What other institutions (or democratic tools) should have acted to halt the extremist anti-democratic movement lead by Bolsonaro?

(Not a trick question, an honest one given the crisis)

> What other institutions (or democratic tools) should have acted to halt the extremist anti-democratic movement lead by Bolsonaro?

I am not familiar with Bolsonaro's movement, but censoring people under the guise of protecting democracy doesn't seem very democratic to me? At the very least, you have to admit here that there is a slippery slope where a good intentioned government or justice system could progressively get further away from these good intentions, and start using its power merely for the preservation of it?

It seems to me that censoring ideas that seem dangerous is far more dangerous than trying to correct them, and that a very high level of free speech is one of the most powerful antidotes against this slippery slope.

  • It seems that way to me too, but we have examples of high-censorship, high-freedom societies like Germany, and high-censorship, low-freedom societies like Singapore, and both report high levels of happiness.

    The devil really is in the details.

  • > there is a slippery slope where a good intentioned government or justice system could progressively get further away from these good intentions, and start using its power merely for the preservation of it?

    That wasn't what happened.

    It's not like we had a left leaning judge favouring a left leaning party, it's Moraes, a conservative technician fight an extreme right antidemocratic movement.

    The question that needs to be answer is how far democracy is willing to go outside of democratic bounds to preserve itself.
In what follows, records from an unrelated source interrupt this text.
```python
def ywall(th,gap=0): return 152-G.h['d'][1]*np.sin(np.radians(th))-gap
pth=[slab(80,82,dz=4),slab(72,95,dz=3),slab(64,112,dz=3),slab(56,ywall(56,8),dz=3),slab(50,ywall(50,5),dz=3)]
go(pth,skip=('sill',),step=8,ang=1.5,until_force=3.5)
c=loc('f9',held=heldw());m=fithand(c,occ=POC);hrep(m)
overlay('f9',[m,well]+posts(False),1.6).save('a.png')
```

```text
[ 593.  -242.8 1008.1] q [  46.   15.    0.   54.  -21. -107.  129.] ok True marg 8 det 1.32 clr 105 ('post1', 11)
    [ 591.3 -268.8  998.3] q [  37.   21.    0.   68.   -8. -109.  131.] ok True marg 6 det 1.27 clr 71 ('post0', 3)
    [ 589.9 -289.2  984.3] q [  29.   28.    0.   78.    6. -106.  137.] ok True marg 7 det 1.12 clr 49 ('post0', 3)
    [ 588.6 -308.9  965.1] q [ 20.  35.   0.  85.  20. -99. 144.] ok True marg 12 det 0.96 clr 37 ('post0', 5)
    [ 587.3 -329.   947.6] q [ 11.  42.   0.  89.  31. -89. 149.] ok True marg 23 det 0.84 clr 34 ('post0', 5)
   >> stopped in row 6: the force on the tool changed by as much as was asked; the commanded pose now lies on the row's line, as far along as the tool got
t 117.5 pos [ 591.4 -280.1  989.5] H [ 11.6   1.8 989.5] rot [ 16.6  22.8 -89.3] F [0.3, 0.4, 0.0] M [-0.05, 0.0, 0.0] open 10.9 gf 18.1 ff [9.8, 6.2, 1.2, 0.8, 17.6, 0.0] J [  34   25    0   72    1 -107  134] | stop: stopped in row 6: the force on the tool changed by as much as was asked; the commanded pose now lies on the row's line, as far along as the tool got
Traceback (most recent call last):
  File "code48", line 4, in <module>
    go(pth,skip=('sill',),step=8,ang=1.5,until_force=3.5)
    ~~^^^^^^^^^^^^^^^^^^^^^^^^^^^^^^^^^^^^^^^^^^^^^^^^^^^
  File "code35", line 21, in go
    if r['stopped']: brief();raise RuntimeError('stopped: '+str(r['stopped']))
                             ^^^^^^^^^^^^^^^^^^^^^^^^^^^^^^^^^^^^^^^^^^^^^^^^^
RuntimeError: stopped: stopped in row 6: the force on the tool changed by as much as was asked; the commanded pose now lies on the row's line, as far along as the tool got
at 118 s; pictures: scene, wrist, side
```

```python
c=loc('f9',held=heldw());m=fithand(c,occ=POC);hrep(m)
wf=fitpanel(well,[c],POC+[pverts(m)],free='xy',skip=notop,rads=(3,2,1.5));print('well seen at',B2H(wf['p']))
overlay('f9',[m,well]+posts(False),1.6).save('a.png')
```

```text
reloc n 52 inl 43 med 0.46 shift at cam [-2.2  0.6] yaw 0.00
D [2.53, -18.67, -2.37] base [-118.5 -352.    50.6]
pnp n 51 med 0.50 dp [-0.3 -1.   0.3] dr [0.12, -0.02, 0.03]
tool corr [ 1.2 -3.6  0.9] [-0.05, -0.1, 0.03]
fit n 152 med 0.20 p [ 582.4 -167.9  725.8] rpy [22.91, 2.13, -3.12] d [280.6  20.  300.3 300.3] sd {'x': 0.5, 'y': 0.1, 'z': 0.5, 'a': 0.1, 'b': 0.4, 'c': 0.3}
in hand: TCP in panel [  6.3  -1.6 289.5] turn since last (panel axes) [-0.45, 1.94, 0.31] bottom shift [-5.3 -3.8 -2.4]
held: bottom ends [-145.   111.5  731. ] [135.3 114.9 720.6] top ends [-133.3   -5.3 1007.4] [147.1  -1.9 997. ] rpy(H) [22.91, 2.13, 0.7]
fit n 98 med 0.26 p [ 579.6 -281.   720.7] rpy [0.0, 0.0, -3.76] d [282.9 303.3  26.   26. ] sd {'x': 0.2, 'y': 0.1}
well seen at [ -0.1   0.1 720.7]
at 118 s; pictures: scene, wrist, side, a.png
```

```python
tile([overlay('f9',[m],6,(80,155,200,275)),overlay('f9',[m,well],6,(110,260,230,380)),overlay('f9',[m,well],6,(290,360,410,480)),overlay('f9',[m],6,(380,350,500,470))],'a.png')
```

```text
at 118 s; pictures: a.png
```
Because to expect a democratic government never to act undemocratically is to expect it to be replaced by a fascists regimen given time.

    • > The question that needs to be answer is how far democracy is willing to go outside of democratic bounds to preserve itself.

      To answer this question you first have to define what democracy is.

      A decent definition is probably something like, a system of government in which policy is decided by having a public debate in which anyone can participate and then, after everyone has had a chance to say their piece, policy is chosen through voting.

      From this you immediately run into potential problems. For example, suppose the majority is quite fond of the current leadership and wants to put them in power forever and stop holding elections. Is that democratic? It's the policy people are voting for. And yet, it would be the end of democracy, so the answer has to be no.

      From this we discern that in order to have a democracy, there have to be certain things the government is never allowed to do, even if they're what the majority wants. You can't cancel elections, censor the opposition, throw people in jail without due process, etc. These types of things are inherently undemocratic, regardless of what the majority wants, because if the government does them you no longer have a democracy.

      It should go without saying that the government can never do these things to "save democracy" because they are the very things that destroy it.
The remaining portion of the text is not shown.